Sometimes someone else's thinking is so unlike your own that it throws you for a moment.
I have been working on this Kickstarter campaign ("Oh, what's that, Lori? You have a Kickstarter project? You should have said something! " said absolutely nobody at all.) While remaining optimistic, I have been prepared for the possibility that it will not reach its funding goal, and therefore fail, Kickstarter being an all-or-nothing deal. Since the project - to convert all my ^10 reduction soda glazes to ^6 reduction soda, hopefully seamlessly - is a really good idea, I plan to make it happen one way or another; which means thinking about how I will fund all those unprofitable test firings and glaze ingredients.

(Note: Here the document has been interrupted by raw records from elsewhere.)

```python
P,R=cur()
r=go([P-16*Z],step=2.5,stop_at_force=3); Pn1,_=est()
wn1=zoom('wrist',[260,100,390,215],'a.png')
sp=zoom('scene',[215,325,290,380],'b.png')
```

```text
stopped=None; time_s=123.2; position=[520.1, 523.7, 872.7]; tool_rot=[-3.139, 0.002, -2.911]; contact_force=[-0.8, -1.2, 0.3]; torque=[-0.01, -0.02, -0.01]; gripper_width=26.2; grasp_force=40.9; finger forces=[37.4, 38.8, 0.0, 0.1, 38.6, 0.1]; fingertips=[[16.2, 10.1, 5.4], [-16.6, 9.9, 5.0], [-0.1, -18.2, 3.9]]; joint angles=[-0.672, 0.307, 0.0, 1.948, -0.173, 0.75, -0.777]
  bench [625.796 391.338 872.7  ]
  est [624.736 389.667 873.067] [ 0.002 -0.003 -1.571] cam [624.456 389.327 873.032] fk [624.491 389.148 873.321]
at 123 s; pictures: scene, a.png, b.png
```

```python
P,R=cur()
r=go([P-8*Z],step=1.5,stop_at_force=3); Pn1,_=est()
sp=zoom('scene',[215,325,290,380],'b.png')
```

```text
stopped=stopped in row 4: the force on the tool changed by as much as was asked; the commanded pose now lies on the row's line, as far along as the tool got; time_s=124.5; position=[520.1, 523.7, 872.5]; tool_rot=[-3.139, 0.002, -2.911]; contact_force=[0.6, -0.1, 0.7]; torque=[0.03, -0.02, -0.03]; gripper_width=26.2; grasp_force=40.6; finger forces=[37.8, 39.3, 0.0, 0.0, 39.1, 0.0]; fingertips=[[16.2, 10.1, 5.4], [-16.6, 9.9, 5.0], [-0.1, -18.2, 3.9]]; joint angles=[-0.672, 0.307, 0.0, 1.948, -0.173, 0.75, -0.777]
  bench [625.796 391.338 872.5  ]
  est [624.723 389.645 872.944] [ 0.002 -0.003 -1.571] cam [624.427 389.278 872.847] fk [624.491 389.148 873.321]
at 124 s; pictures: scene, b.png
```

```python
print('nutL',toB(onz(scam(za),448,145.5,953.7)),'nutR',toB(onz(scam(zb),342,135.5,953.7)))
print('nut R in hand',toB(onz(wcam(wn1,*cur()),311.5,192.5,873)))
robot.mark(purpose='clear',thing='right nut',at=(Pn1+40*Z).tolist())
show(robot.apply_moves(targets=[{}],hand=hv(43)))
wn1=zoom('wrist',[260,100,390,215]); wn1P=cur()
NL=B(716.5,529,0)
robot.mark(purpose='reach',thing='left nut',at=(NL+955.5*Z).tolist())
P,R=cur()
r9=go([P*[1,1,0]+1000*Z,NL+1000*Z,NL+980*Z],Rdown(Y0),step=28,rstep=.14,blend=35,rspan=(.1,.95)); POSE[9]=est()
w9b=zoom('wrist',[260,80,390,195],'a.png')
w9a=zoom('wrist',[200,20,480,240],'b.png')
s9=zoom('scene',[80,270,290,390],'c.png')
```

How exactly that will happen is not what I am here to write about today.
Instead, my mind got hung up on something a friend (let's call him Mr. Business Guy) said to me when I mentioned this to him. He shook his head vehemently and said, "No. Work without a net. If you build yourself a backdoor, you won't push as hard; you won't try every possible avenue, call in every favor, take every reasonable action to make it happen."
This struck me at first as sort of nuts; my approach has ever been to always, always have a back-up plan. Why deliberately allow your options to be only either full success or absolute failure? He really is better at business than I am, though, which shows in our circumstances, so I was not inclined to dismiss this advice out of hand. Was Mr. Business Guy right? Do my Plans B hold me back? I think of the years I worked part time at an office job, unable to commit fully to the world of conventional work or to my true calling. Should I have made the leap years before, and let my terror of being homeless provide the impetus to success?
Maybe, if money was the sole bottom line. This is often how I come down on issues regarding business practices for artists. If would be so much easier if all we wanted was to make money. Easier, but so much duller. We serve dual bottom lines: money, as in, enough to live on; and our aesthetic: that which makes us artists in the first place. Having no financial plan b might have pushed me harder to sell pots; and it might have forced me to sacrifice the aesthetic bottom line.
The campaign is at 71% funding, with 10 days to go. There is reason to be optimistic, so maybe all this fretting over Plan B will be unnecessary. However, more generally, as an approach to business, to life, to accomplishing anything, I'm still on Team Back-up Plan.